Effarés visages
L’on s’immerge dans le dernier recueil de la poétesse Nathanaël Effarés visages sorti aux éditions Dernier Télégramme le mois dernier. Si certains textes datent de 2018, ce recueil a été achevé d’écrire en janvier 2020. À la lecture de cet ouvrage, nous n’échapperons pas à une multitude de références que nous avions déjà ou que nous acquerrons par la suite. Nathanaël évoque, entres autres, la poétesse Alejandra Pizarnik (dont on connaît les merveilleux poèmes et la triste disparition à ses trente-six ans) ainsi que le réalisateur japonais Mizoguchi Kenji. On le sait, dans le Japon de Mizoguchi, le bonheur n’existe presque pas. Lire Effarés visages en cette période de confinement est, sans aucun doute, une épreuve.
La vue, d’abord.
Celle du magnifique visage d’Antinoüs, favori de l’empereur Hadrien et mort noyé dans le Nil. Celle aussi des grands espaces, des lacs et des fleuves comme autant d’infinis.

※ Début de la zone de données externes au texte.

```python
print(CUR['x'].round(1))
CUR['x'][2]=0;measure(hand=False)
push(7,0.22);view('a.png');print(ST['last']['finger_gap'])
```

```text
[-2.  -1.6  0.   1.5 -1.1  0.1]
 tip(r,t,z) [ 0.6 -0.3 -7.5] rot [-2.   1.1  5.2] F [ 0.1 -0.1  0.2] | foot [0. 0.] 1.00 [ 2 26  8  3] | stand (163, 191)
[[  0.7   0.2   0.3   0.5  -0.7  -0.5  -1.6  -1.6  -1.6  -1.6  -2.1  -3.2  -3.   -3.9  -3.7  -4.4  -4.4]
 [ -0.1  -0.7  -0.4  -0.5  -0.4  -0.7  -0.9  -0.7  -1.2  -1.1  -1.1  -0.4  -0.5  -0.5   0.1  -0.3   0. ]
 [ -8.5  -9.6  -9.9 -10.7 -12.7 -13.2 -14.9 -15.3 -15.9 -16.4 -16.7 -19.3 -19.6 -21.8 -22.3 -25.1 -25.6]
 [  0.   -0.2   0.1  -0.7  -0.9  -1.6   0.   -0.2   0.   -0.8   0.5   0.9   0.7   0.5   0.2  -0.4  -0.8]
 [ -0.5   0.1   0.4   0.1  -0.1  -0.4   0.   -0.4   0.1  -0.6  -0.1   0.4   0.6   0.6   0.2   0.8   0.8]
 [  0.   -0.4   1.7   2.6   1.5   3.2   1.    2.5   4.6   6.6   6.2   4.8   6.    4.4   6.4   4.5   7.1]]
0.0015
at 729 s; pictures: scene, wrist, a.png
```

Une question, surtout, qui nous taraude : quelle place pour la littérature ?
Devons-nous déclarer forfait, nous, lectrices et lecteurs, scriptrices et scripteurs, autrices et auteurs, face à l’image ?
"Si, comme Duras insiste, le cinéma se construit sur la défaite de l’écriture – son massacre – c’est à la latence de l’écriture qu’est redevable l’impossibilité du cinéma."
Le cinéma, comme la photographie, donne à voir, et les conséquences sont : "le désir d’être vu et le mal accompli par le regard".
"Nous avons la sensation d’être dehors. Et Nathanaël ne se passe pas de photographies qu’elle égrène dans le recueil."
La vue, plus que les autres sens, prend toute sa place dans ce recueil.
Il nous est donné à voir. Nous avons la sensation d’être dehors. Et Nathanaël ne se passe pas de photographies qu’elle égrène dans le recueil. L’on regrette parfois la couleur, tout particulièrement pour l’illustration représentant un courly rouge du brésil bien que l’on s’imagine volontiers ce rouge sur les rétines. On oubliera difficilement la dernière image "auto-portrait (dans un paysage)" de Claude Cahun.
Pendant les bombardements, à Nantes, il était préférable pour le père de Paul Virilio de mourir en plein soleil à l’air libre plutôt que dans les caves, noyés dans l’eau ou sous le sable, écrit Nathanaël. Paul Virilio s’allongeait, il est vrai, avec son père et à plat ventre dans les jardins.
"Pourra-t-on, un jour, être à la hauteur de "ce regard" que décrit l’autrice ?"
"À chaque nouveau regard, il faut se laver les yeux", disait Mizoguchi.
Il est impossible de lire Nathanaël sans débattre avec elle.
Pourra-t-on, un jour, être à la hauteur de "ce regard" que décrit l’autrice ? Voir est-ce être fidèle ? Faut-il choisir la fidélité à la réalité ?
La liberté, ensuite.
Les grands espaces pour se mouvoir, désirer vivre ou désirer en finir.
Nathanaël évoque "la prison du langage". Mais le langage, est-ce aussi une liberté ?
S’affranchir des échéances implique, en tous cas, prendre le risque du grand large.
Enfin, la mémoire.
Vaincre - comme cela a été écrit une quantité de fois - l’oubli.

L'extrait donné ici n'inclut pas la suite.